Re: Is it time to stop research in Computer Architecture ?
- From: Bernd Paysan <bernd.paysan@xxxxxx>
- Date: Mon, 19 Oct 2009 16:12:55 +0200
nmm1@xxxxxxxxx wrote:
Printing in China has been used for about a 1000 years when movable types
where invented there - and that invention didn't catch on. It was easy
enough to carve the writing into stone or wood and print that way, movable
types are only cost effective if you print in low volume.
That's not true. The converse is. Carving a whole block in reverse
and printing from that is only cost-effective if the number of pages
printed is small.
You need to get that equation right: The initial setup cost of carving a
whole block is high, so it is cost-effective if the number of pages printed
with one carved block is also high. You have to print the same page quite
often to amortize the carving, but it doesn't matter if you do so with just
a few pages, or with many pages - as long as you are able to sell the whole
book in 10k units, carving is worth the effort. Movable types don't last as
long as carved blocks. Movable types finally were accepted in China and
surrounded nations when metallurgy had advanced sufficiently to make the
movable types last long enough to print even high-volume books.
You need extremely skilled people to carve them,
in order to keep the error rate down. There are also problems with
movable type and Chinese characters (i.e. the number of them!)
This is actually not a big problem, since when you are seriously printing,
you need a lot of characters anyways (not just so many different ones), and
the statistics of Chinese characters means that you have at least an 80/20
rule (>80% of the text uses less than 20% of the available characters, and
there's a significant number of high-runners).

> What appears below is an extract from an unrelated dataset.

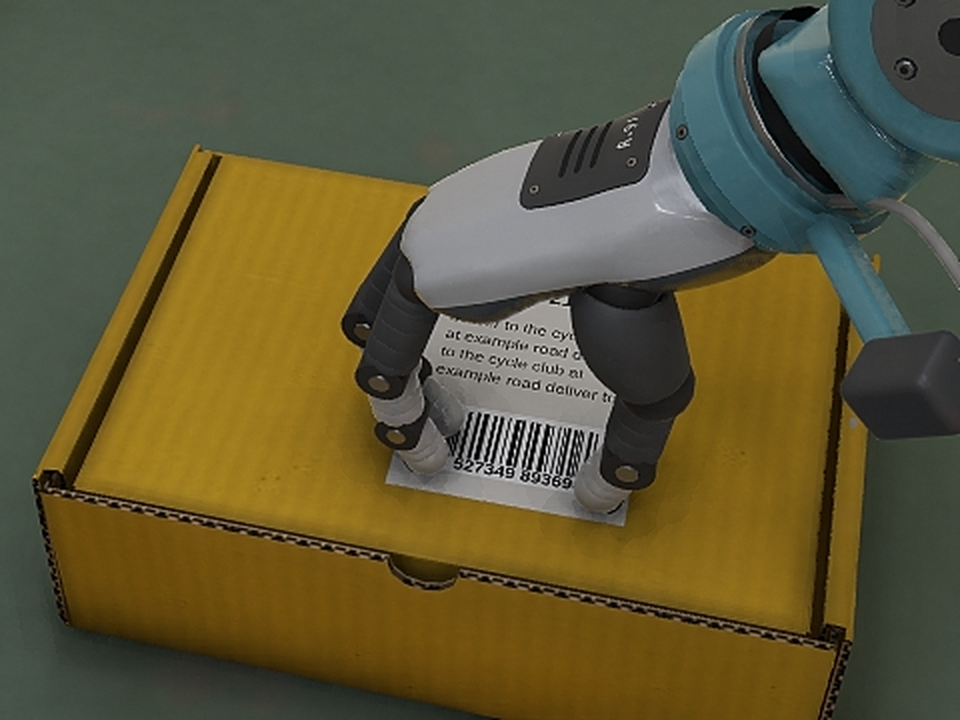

And the error rate is not so much a problem: Chinese characters are
sufficiently redundant.
Before moveable type, almost all printing was things like pictures,
prayers, fabric patterns and other uses where the number of different
pages is small.
You are obviously not aware of what kind of books were printed in classical
China. Granted, many books had about half of the space devoted to pictures
(it's a "because we can" attitude). But a lot of books had many pages,
despite the fact that Chinese texts are much denser than texts in western
languages. Having a much larger market to sell the books to (more
population, more literacy, same written language everywhere) made it easier
to amortize printing with carved blocks.
--
Bernd Paysan
"If you want it done right, you have to do it yourself"
http://www.jwdt.com/~paysan/
.
- References:
- Is it time to stop research in Computer Architecture ?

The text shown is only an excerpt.